La France avance dans le social par le 49-3, avec la loi El Khomri, tandis que l’Allemagne augmente ses salaires de 4,8 % sur deux ans, après quelques escarmouches sociales. Le dialogue social allemand vient de valeurs partagées et d’une armature industrielle forte. Cela permet des investissements à long terme, grâce à une vraie pratique d’échanges et de recherche de solutions, entre un syndicat patronal (BDI) et un syndicat salarié (IG Metall). Notre dialogue social reflète une société idéologiquement opposée, une industrie fragile, des filières discontinues, des services importants et variés.

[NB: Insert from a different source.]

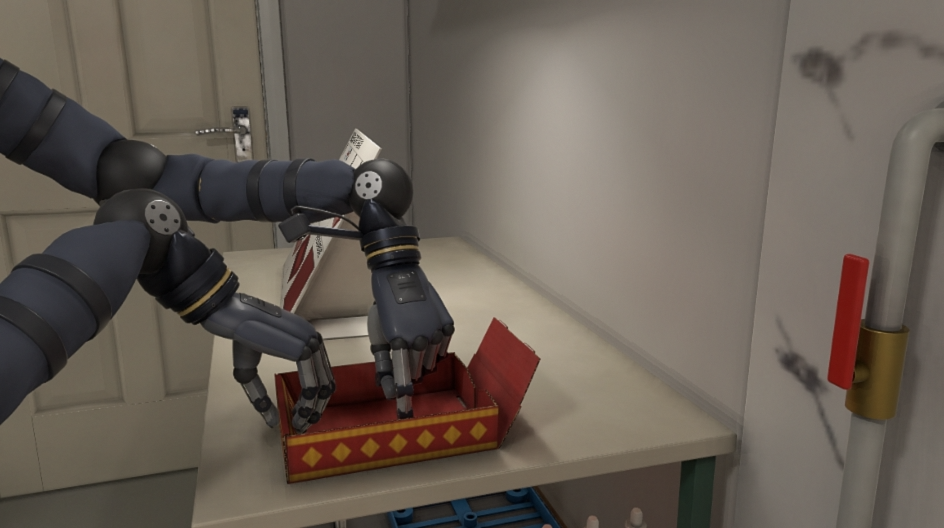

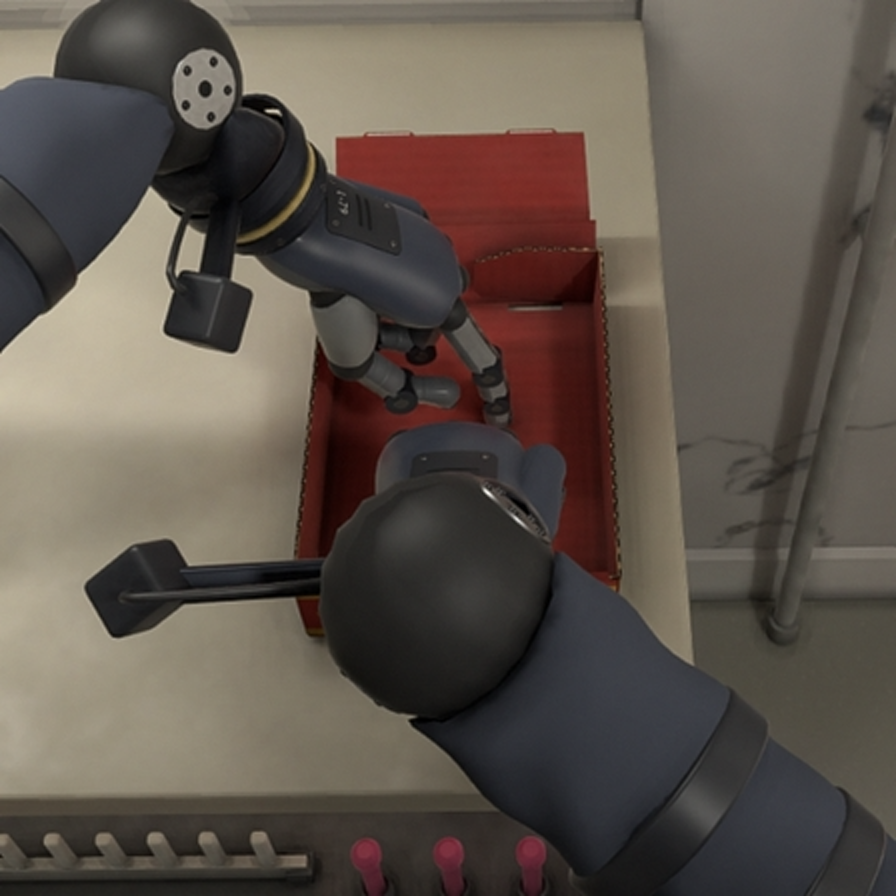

Discuter en France, c’est donc une autre affaire. D’abord, les syndicats de salariés viennent en large part du secteur public (SNCF, EDF, La Poste, RATP…) et de grandes entreprises. Ils signent pour des entreprises bien plus petites où, souvent, ils ne sont pas présents. Ensuite, la France est un pays où l’industrie représente aujourd’hui 11 % de valeur ajoutée, contre 20 % en Allemagne. La France a une colonne vertébrale industrielle deux fois plus faible que l’allemande, avec plus de services. La diversité y est plus forte. Il n’est jamais facile de dialoguer quand l’idéologie s’en mêle, moins encore quand les interlocuteurs représentent un si large spectre de situations. C’est là notre problème. Et si c’était notre chance, dans le monde actuel ?

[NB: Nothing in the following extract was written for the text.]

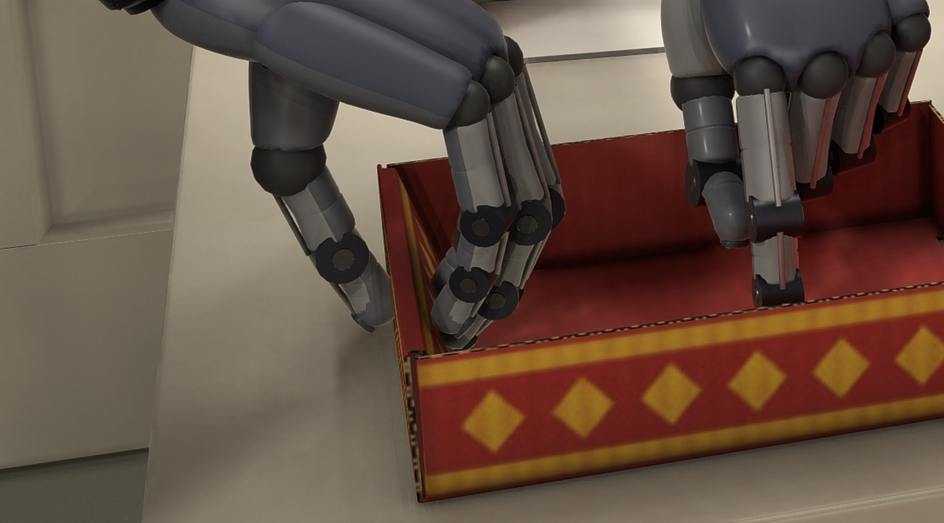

C’est parce que l’économie française est moins industrielle et plus servicielle, avec beaucoup de PME et de TPE, que le dialogue social doit se tenir au niveau de l’entreprise. C’est pourquoi l’« inversion des normes » est si importante dans la loi El Khomri. Dans la « hiérarchie des normes » actuelle, la loi régit le Code du travail. Elle détermine ainsi, avec les accords de branche, les « avantages acquis » : on peut faire plus dans l’entreprise, mais pas moins et, surtout, pas différent. « L’inversion des normes » veut traduire, dans la loi, ce qui se passe actuellement dans l’économie. Les carnets de commandes y sont plus instables, la pression sur les prix plus forte. Seule l’innovation permet de trouver des solutions adaptées à ces nouveaux besoins, mais il faut plus de souplesse.
Dialoguer, c’est admettre que notre monde change et en accepter l’incertitude. C’est discuter des problèmes au niveau de l’entreprise, face aux technologies et aux désintermédiations qui chamboulent tout, pour s’adapter et rebondir. Alors, la diversité de nos entreprises et de nos services n’est plus un handicap, mais une richesse. « Inverser les normes », c’est reconstruire le dialogue social à partir de la variété de nos situations, au plus près des gens, dans une confiance mieux partagée.